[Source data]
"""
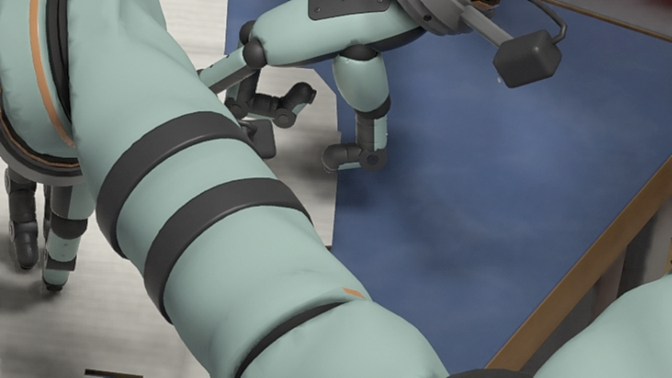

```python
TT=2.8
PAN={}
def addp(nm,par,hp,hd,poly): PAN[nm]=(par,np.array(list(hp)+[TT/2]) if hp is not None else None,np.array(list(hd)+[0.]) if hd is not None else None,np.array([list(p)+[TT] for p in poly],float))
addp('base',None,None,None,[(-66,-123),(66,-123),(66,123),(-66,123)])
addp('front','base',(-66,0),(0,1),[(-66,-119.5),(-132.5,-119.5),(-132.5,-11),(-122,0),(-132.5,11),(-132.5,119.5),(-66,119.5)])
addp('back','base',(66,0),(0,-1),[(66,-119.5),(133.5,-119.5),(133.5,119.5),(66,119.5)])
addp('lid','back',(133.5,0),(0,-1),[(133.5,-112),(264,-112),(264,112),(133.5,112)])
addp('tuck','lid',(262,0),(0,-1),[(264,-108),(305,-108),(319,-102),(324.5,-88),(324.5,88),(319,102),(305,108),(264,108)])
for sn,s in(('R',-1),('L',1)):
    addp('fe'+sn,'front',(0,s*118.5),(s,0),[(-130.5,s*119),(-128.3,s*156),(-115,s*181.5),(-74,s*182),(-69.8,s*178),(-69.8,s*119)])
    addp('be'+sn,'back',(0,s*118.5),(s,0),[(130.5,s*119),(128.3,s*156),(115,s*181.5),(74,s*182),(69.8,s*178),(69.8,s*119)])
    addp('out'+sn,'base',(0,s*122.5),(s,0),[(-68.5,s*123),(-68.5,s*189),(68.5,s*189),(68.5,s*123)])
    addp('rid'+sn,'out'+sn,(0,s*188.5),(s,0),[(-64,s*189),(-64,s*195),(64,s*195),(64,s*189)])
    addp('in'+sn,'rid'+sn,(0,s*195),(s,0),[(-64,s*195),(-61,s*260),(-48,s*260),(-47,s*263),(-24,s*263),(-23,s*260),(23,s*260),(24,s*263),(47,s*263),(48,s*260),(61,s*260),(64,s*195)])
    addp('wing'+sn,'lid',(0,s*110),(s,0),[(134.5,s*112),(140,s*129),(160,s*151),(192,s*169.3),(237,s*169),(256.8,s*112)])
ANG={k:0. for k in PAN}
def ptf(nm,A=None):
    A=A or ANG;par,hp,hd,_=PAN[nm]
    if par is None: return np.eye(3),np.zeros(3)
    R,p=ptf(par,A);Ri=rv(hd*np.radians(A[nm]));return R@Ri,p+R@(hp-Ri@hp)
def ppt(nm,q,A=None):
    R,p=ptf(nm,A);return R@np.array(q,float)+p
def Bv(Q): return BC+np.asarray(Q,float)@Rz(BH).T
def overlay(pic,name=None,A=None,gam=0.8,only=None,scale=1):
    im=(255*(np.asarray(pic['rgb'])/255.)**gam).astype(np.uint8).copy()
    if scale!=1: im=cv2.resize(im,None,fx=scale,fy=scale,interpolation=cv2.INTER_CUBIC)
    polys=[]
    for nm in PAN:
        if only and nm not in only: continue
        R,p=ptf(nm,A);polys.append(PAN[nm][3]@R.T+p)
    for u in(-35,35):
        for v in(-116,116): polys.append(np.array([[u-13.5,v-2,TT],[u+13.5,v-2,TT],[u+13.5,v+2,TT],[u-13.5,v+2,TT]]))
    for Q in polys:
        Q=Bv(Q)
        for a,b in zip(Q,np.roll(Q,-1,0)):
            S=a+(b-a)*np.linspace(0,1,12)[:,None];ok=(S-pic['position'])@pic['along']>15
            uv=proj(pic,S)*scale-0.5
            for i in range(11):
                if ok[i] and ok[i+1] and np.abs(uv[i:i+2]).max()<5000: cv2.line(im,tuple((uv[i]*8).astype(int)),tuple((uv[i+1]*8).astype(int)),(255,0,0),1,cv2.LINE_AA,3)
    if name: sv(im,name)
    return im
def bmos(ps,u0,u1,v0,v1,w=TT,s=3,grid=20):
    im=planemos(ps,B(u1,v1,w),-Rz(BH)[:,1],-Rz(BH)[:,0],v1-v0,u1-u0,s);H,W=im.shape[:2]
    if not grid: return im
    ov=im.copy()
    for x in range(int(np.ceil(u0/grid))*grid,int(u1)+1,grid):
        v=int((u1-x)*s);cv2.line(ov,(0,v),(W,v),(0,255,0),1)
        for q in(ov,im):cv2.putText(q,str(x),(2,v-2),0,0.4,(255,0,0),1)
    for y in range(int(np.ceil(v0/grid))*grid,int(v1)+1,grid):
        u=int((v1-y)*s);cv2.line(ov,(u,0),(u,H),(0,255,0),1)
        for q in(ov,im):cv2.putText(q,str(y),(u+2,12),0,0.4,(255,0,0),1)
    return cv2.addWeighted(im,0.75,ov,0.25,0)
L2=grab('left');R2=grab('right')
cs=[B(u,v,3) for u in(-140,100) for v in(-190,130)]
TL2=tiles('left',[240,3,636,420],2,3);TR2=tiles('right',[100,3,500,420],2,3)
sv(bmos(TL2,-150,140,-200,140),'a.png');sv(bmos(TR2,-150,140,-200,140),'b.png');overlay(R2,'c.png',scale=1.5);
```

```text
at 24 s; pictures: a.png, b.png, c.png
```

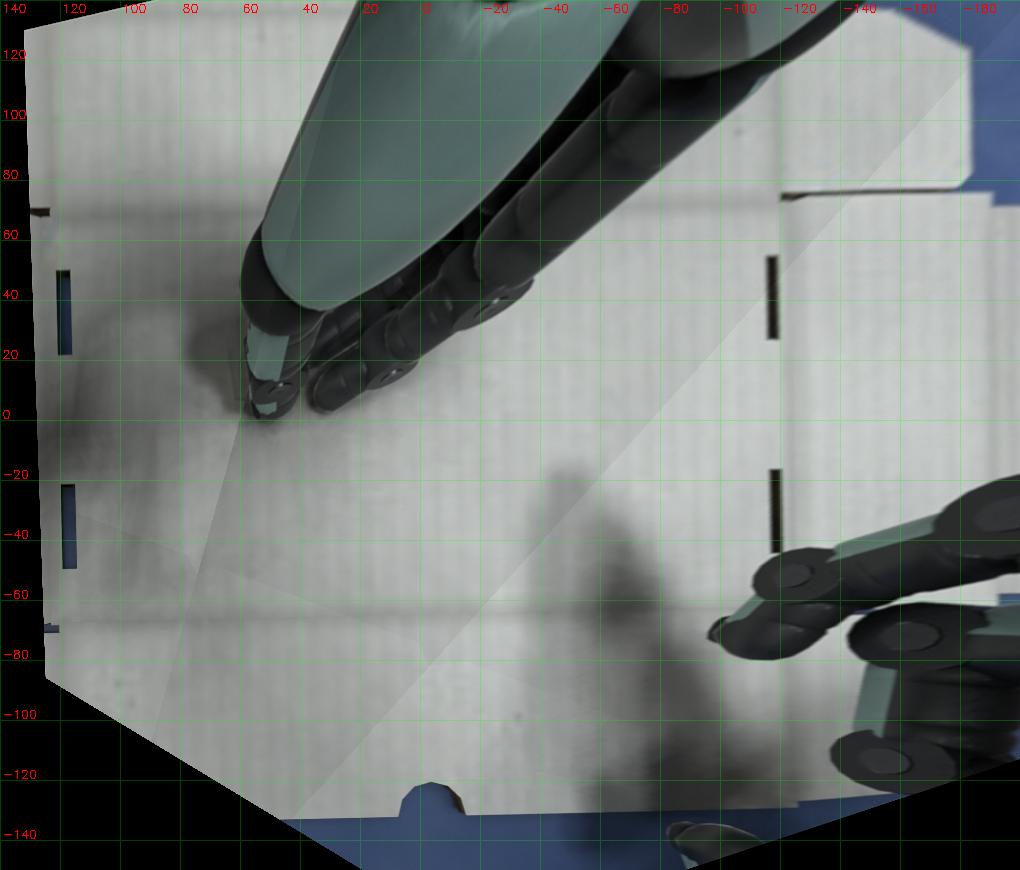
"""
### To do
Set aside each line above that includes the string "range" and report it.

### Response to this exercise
            for i in range(11):
    for x in range(int(np.ceil(u0/grid))*grid,int(u1)+1,grid):
    for y in range(int(np.ceil(v0/grid))*grid,int(v1)+1,grid):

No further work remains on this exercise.